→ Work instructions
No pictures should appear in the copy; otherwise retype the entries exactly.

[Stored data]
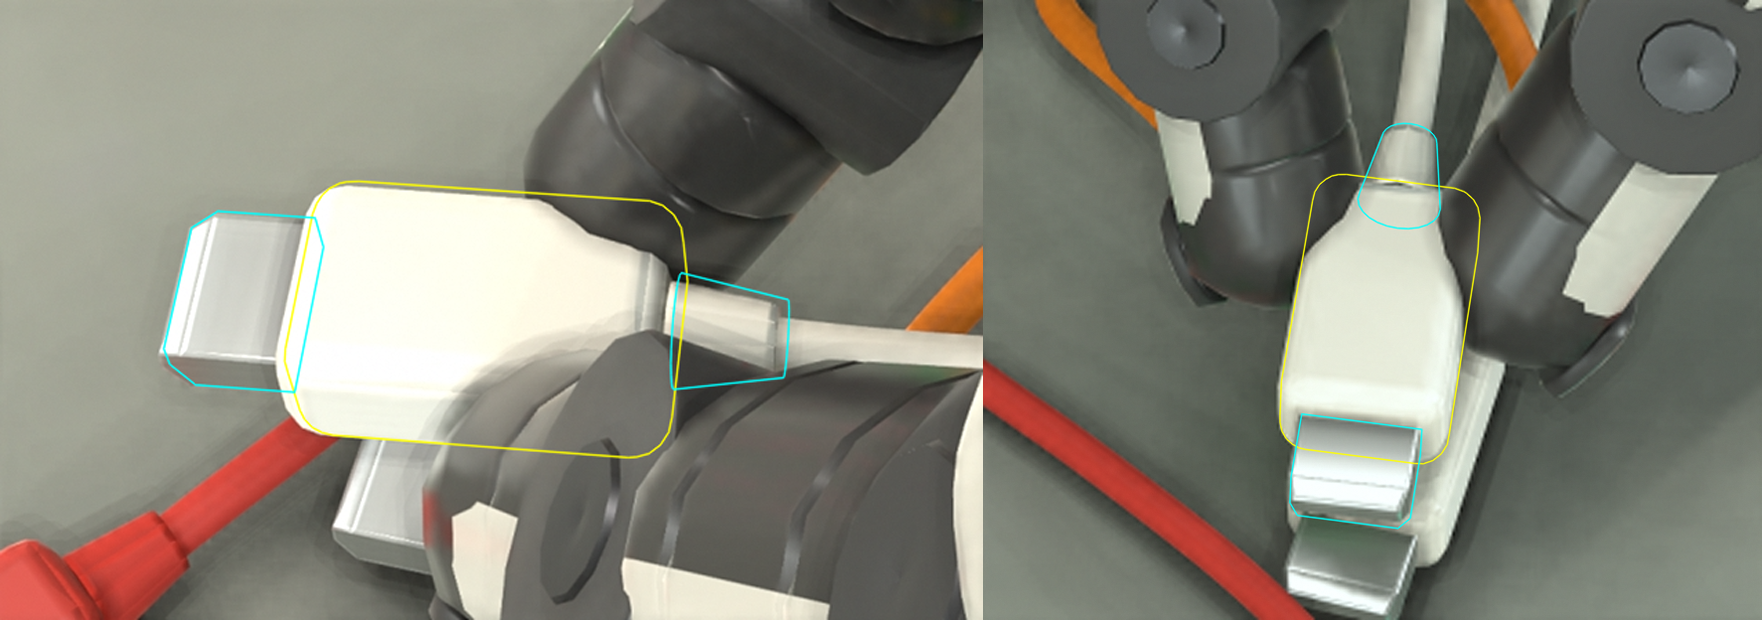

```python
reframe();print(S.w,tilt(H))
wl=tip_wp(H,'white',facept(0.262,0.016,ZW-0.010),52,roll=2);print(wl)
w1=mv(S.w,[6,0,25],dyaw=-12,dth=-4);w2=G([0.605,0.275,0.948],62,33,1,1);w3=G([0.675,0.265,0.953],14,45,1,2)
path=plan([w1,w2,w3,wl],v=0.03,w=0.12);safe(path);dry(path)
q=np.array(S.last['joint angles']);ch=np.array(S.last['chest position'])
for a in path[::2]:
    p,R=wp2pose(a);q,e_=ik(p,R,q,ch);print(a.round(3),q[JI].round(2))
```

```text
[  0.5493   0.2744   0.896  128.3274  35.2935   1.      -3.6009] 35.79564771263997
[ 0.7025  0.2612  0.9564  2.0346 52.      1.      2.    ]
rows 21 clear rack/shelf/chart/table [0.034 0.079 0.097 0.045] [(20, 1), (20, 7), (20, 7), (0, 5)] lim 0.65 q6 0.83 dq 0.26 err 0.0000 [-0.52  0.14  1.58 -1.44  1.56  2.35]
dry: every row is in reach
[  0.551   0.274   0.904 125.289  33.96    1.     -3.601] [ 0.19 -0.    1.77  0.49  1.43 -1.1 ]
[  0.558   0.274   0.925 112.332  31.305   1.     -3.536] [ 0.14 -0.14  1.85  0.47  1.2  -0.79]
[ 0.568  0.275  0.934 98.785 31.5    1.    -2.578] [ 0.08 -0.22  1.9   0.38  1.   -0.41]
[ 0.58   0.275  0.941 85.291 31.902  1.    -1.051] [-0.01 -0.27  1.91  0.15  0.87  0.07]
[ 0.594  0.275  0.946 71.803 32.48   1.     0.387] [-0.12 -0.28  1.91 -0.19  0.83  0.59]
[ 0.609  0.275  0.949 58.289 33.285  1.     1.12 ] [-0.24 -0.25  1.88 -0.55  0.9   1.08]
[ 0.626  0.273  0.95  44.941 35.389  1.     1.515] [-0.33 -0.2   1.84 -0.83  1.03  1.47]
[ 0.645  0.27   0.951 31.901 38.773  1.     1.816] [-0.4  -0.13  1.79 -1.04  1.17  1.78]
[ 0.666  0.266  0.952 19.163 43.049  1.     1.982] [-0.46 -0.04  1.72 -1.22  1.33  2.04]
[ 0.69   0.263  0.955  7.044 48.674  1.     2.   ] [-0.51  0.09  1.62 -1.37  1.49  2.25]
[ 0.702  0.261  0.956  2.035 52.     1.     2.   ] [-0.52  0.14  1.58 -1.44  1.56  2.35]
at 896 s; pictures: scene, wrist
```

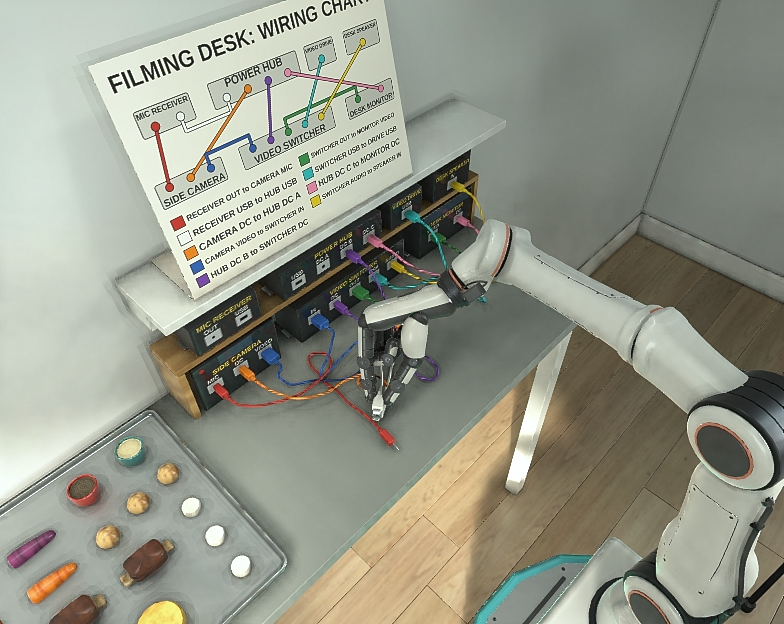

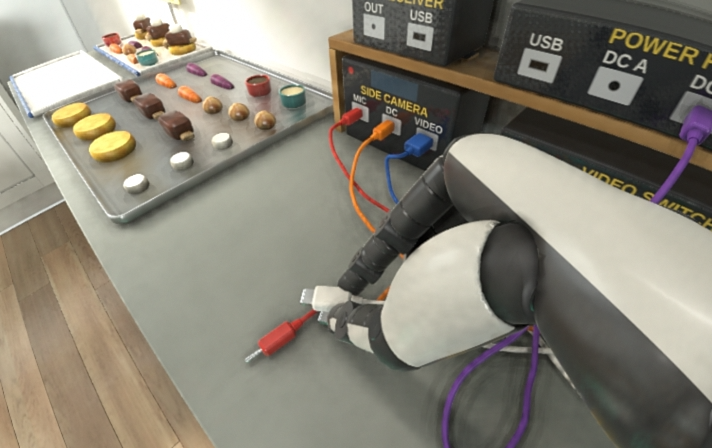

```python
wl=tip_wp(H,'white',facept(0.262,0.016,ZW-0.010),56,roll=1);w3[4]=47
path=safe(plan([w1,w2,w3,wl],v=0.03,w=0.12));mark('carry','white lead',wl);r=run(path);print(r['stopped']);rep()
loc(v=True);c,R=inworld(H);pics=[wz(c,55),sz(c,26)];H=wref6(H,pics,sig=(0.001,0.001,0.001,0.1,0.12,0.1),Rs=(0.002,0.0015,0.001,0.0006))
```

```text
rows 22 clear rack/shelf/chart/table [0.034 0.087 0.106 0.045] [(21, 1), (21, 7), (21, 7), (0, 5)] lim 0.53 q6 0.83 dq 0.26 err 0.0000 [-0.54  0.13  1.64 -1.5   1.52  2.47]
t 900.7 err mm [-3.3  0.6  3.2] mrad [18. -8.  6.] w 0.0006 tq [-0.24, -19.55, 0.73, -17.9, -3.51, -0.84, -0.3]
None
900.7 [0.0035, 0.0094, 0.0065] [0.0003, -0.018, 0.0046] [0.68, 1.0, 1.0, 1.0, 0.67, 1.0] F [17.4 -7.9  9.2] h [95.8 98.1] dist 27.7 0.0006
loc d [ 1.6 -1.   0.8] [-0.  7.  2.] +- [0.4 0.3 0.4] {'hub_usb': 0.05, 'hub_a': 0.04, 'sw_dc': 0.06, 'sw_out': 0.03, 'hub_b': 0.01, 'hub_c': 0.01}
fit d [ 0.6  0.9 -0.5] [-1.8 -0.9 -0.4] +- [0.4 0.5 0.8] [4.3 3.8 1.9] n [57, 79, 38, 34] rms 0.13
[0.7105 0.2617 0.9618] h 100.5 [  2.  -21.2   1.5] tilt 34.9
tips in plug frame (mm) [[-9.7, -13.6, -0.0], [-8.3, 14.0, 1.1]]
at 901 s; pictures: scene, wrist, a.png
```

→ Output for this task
```python
reframe();print(S.w,tilt(H))
wl=tip_wp(H,'white',facept(0.262,0.016,ZW-0.010),52,roll=2);print(wl)
w1=mv(S.w,[6,0,25],dyaw=-12,dth=-4);w2=G([0.605,0.275,0.948],62,33,1,1);w3=G([0.675,0.265,0.953],14,45,1,2)
path=plan([w1,w2,w3,wl],v=0.03,w=0.12);safe(path);dry(path)
q=np.array(S.last['joint angles']);ch=np.array(S.last['chest position'])
for a in path[::2]:
    p,R=wp2pose(a);q,e_=ik(p,R,q,ch);print(a.round(3),q[JI].round(2))
```

```text
[  0.5493   0.2744   0.896  128.3274  35.2935   1.      -3.6009] 35.79564771263997
[ 0.7025  0.2612  0.9564  2.0346 52.      1.      2.    ]
rows 21 clear rack/shelf/chart/table [0.034 0.079 0.097 0.045] [(20, 1), (20, 7), (20, 7), (0, 5)] lim 0.65 q6 0.83 dq 0.26 err 0.0000 [-0.52  0.14  1.58 -1.44  1.56  2.35]
dry: every row is in reach
[  0.551   0.274   0.904 125.289  33.96    1.     -3.601] [ 0.19 -0.    1.77  0.49  1.43 -1.1 ]
[  0.558   0.274   0.925 112.332  31.305   1.     -3.536] [ 0.14 -0.14  1.85  0.47  1.2  -0.79]
[ 0.568  0.275  0.934 98.785 31.5    1.    -2.578] [ 0.08 -0.22  1.9   0.38  1.   -0.41]
[ 0.58   0.275  0.941 85.291 31.902  1.    -1.051] [-0.01 -0.27  1.91  0.15  0.87  0.07]
[ 0.594  0.275  0.946 71.803 32.48   1.     0.387] [-0.12 -0.28  1.91 -0.19  0.83  0.59]
[ 0.609  0.275  0.949 58.289 33.285  1.     1.12 ] [-0.24 -0.25  1.88 -0.55  0.9   1.08]
[ 0.626  0.273  0.95  44.941 35.389  1.     1.515] [-0.33 -0.2   1.84 -0.83  1.03  1.47]
[ 0.645  0.27   0.951 31.901 38.773  1.     1.816] [-0.4  -0.13  1.79 -1.04  1.17  1.78]
[ 0.666  0.266  0.952 19.163 43.049  1.     1.982] [-0.46 -0.04  1.72 -1.22  1.33  2.04]
[ 0.69   0.263  0.955  7.044 48.674  1.     2.   ] [-0.51  0.09  1.62 -1.37  1.49  2.25]
[ 0.702  0.261  0.956  2.035 52.     1.     2.   ] [-0.52  0.14  1.58 -1.44  1.56  2.35]
at 896 s; pictures: scene, wrist
```



```python
wl=tip_wp(H,'white',facept(0.262,0.016,ZW-0.010),56,roll=1);w3[4]=47
path=safe(plan([w1,w2,w3,wl],v=0.03,w=0.12));mark('carry','white lead',wl);r=run(path);print(r['stopped']);rep()
loc(v=True);c,R=inworld(H);pics=[wz(c,55),sz(c,26)];H=wref6(H,pics,sig=(0.001,0.001,0.001,0.1,0.12,0.1),Rs=(0.002,0.0015,0.001,0.0006))
```

```text
rows 22 clear rack/shelf/chart/table [0.034 0.087 0.106 0.045] [(21, 1), (21, 7), (21, 7), (0, 5)] lim 0.53 q6 0.83 dq 0.26 err 0.0000 [-0.54  0.13  1.64 -1.5   1.52  2.47]
t 900.7 err mm [-3.3  0.6  3.2] mrad [18. -8.  6.] w 0.0006 tq [-0.24, -19.55, 0.73, -17.9, -3.51, -0.84, -0.3]
None
900.7 [0.0035, 0.0094, 0.0065] [0.0003, -0.018, 0.0046] [0.68, 1.0, 1.0, 1.0, 0.67, 1.0] F [17.4 -7.9  9.2] h [95.8 98.1] dist 27.7 0.0006
loc d [ 1.6 -1.   0.8] [-0.  7.  2.] +- [0.4 0.3 0.4] {'hub_usb': 0.05, 'hub_a': 0.04, 'sw_dc': 0.06, 'sw_out': 0.03, 'hub_b': 0.01, 'hub_c': 0.01}
fit d [ 0.6  0.9 -0.5] [-1.8 -0.9 -0.4] +- [0.4 0.5 0.8] [4.3 3.8 1.9] n [57, 79, 38, 34] rms 0.13
[0.7105 0.2617 0.9618] h 100.5 [  2.  -21.2   1.5] tilt 34.9
tips in plug frame (mm) [[-9.7, -13.6, -0.0], [-8.3, 14.0, 1.1]]
at 901 s; pictures: scene, wrist, a.png
```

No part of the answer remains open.